MUMBAI, JANUARY 11: Draft guidelines issued by India’s central bank will stop most banks and financial institutions from making an early entry into the country’s liberalised insurance sector, bankers and insurance officials said on Tuesday.
RBI wants to ensure that only sound banks and financial institutions to enter the insurance arena. "We want banks to develop sophisticated asset management tools to tackle risks in the insurance business. Insurance is not their core competency, banking is… so they need the expertise to enter this business which is why we capped their investements," a senior RBI official said.
The central bank on Monday said, banks and financial institutions cannot invest over 10 per cent of their networth in an insurance joint venture apart from investments in all their subsidiaries and joint ventures not exceeding 20 per cent of their networth. It also said the participation in the joint venture could not exceed 30 per cent of the new company’s paid up capital.
According to bankers, this critical rule is emerging as a major hurdle for banks and institutions entry into the insurance joint venture as none of the founders will have a majority stake. This is expected to force every bank and financial institution to look out at for least two more domestic partners, besides the foreign partner in any joint venture.

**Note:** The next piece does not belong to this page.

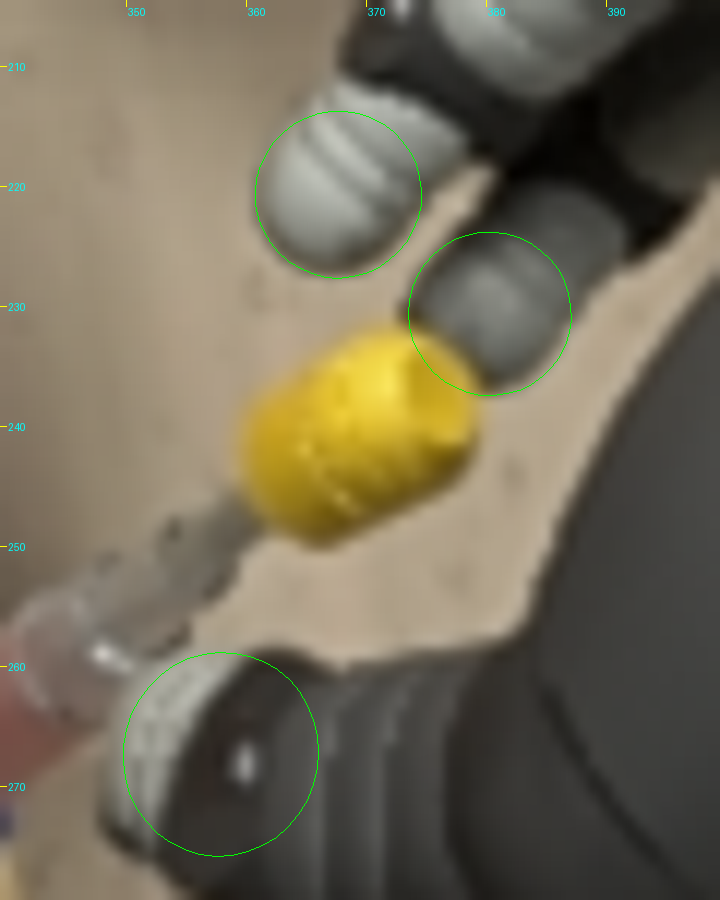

The Insurance Regulatory Authority (IRA) has capped foreign participation at 26 per cent in the insurance company while prescribing the minimum paid up capital of the insurance company at Rs 100 crore. "This means the decision making process at the board level will be very complicated with four-way participation," a chairman of a bank which has a tie up with an European insurance major said.

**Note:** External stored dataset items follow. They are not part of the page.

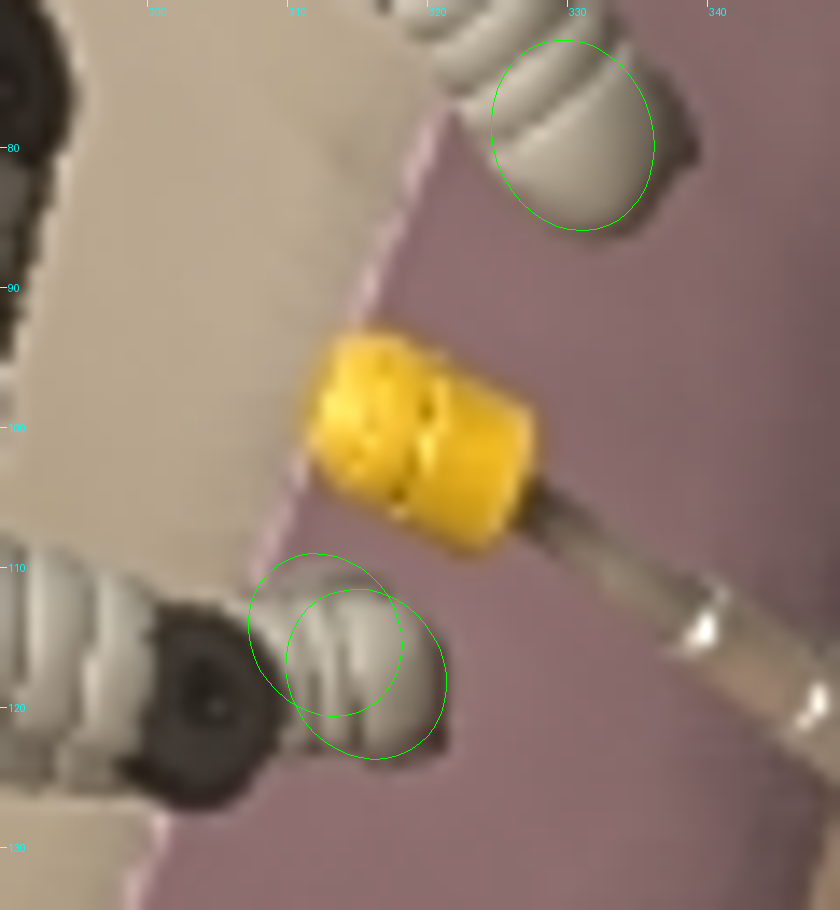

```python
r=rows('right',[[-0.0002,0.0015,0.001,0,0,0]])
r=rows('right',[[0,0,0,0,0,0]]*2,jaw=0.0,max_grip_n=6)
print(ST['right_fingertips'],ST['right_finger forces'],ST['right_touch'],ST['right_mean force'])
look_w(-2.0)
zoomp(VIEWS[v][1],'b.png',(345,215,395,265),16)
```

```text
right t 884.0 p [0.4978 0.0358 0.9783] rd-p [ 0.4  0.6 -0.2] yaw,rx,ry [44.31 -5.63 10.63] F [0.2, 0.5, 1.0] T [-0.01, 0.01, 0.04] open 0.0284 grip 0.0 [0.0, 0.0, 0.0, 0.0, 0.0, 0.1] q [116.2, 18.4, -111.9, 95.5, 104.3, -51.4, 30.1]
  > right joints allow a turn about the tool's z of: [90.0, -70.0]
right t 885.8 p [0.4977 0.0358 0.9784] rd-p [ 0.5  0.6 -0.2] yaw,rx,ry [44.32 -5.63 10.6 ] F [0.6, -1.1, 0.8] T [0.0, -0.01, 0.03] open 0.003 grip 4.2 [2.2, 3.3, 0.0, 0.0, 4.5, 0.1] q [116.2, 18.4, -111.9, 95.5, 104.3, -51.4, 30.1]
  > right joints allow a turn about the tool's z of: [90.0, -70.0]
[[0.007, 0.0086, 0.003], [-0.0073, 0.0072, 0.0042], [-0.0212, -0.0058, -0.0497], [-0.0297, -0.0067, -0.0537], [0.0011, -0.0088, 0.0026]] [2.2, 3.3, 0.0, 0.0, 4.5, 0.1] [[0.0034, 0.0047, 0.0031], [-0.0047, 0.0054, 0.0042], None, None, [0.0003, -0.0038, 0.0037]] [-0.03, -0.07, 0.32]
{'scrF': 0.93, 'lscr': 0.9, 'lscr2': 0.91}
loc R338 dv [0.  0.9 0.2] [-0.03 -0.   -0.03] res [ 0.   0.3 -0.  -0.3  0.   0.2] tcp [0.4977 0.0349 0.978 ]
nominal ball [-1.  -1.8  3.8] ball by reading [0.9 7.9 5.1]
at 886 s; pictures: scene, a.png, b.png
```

The RBI draft guidelines say the banks and financial institution should have a net NPA level of one per cent below industry average. Housing Development and Finance Corporation will have a relatively easy passage as it has far lower levels of NPAs, analysts said.

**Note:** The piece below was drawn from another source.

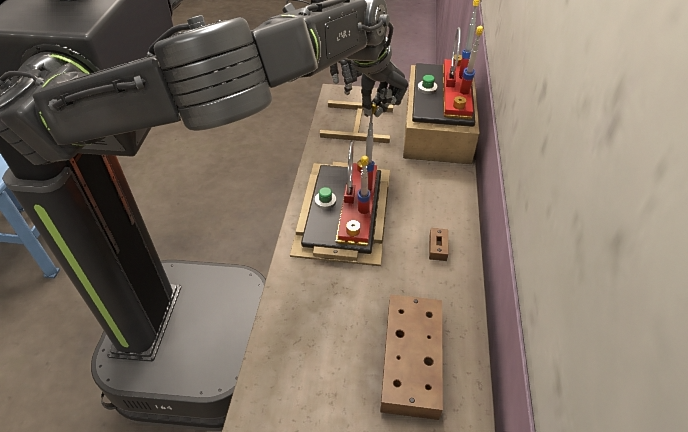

But big players like State bank of India (SBI) and ICICI will find it harder, and IDBI, India’s largest term lending institution, can virtually forget making an early entry if the draft guidelines are adopted, they said. SBI (excluding associates) has a net NPA level of 7.1 per cent as against banks’ average of 8.1 per cent as on March, 1999, while ICICI has a net NPA level of 7.8 per cent against the institutions average of 8.6 per cent.
IDBI’s NPAs as of end-March, 1999 stood at 12 per cent against the industry average of 8.6 per cent. Among other tough conditions laid out by the RBI are the minimum networth of Rs 500 crore and three years of continuous profits. "This effectively means the small banks especially in the private sector will be left out," a bank chairman said.
The central bank’s draft guidelines require banks and financial institutions to fulfil these parameters by March 31, 2000 for them to qualify for doing insurance business.